明秀一进门,她就巴巴儿地将闺女唤到了面前,忍住了心中的喜悦只叹气说道,“你听你姑母说了没有?你表哥的事儿?”她垂着头却偷偷儿偷看明秀,见明秀面上并无伤感,顿时松了一口气,拉着女儿的手温柔地说道,“你这孩子呀,从前就叫人不放心,如今母亲这心里头,竟挂着你了。”明秀看似温柔,却比谁都倔强,一旦主意落定,谁都拉不回来,就如慕容南之事,说等三年,就真的心无旁骛地等了三年。
“我这样任性,母亲却一直迁就,是我叫母亲为我操心了。”明秀感激地说道。
“做闺女的,任性才对呢。
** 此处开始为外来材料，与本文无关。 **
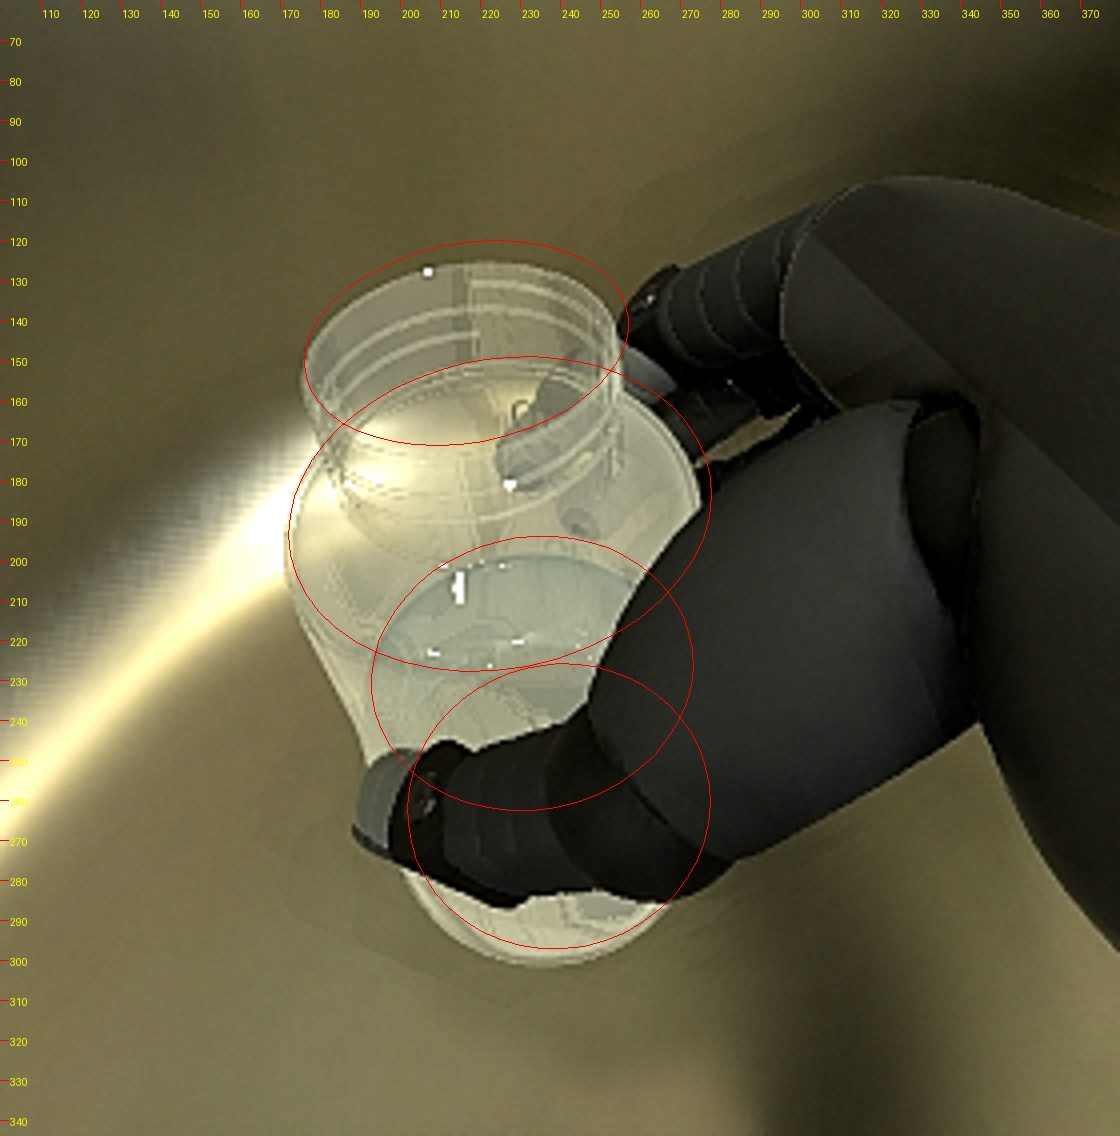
”恭顺公主见明秀眉目清朗,心中一动,将一张信揣进了自己的背后的衣袍里,努力正容地说道,“只是你如今也是不是该放开心走动走动了?”见明秀迟疑了一下微微点头,恭顺公主知道闺女这是应了的,眼珠子越发地转了起来,压着自己快活的心说道。“要我说,阿蔷这些年待你如何,你都知道的。你不爱出门,她哪怕嫁人不方便,却还是来瞧你与你说笑,这样的心,也是难得的了。”
她不觉得慕容南娶别的女子有什么不对,反倒觉得慕容南想通了,也挺好的。
两个孩子都没有错儿,为什么不能各自幸福呢?
“您说的是。”明秀也知道这几年叫父亲母亲操心坏了,不愿再做任性的人,便柔声说道。
“这回,你也往闵王府走动走动,也像个样子不是?”
明秀的手帕交泰半都已经出嫁,除了一个翰林家的姑娘不知为何还未嫁人,连当年闹出了风波的将门虎女孙娇娇都已经嫁人了。
冯瑶也已经出嫁,嫁的就是孙娇娇的兄长,这几家也算是往来姻亲不绝了。
可惜的是孙娇娇与冯瑶都跟着丈夫往地方去做官,在京中与明秀最好的,也只有苏蔷一人。
不知为何,明秀想到当年几个投缘的女孩儿坐在一处说笑,想着如今人都分离,竟生出了几分惆怅。
“阿蔷,也是一心待我了。”明秀说这话,就是愿意往闵王府走动了。
恭顺公主越发欢喜,却不动声色,只叫闺女寻了许多的有趣的玩意儿做给苏蔷的礼,又给明秀亲手挑了一件夺目的银红宫装,上头大朵的桃花盛放,看着明秀穿上后面上添了更多的血色,真正的艳若桃花,就很满意地叫明秀回去,第二日又叮嘱了几句,亲手将闺女送上了车。
明秀只觉得母亲这叫人疑惑。
闵王府又不是别人家,穿得这么好,有什么用呢?
只是她如今不大愿意违背恭顺公主这样的小事儿,带了鹦哥儿与几个小丫头便去了闵王府。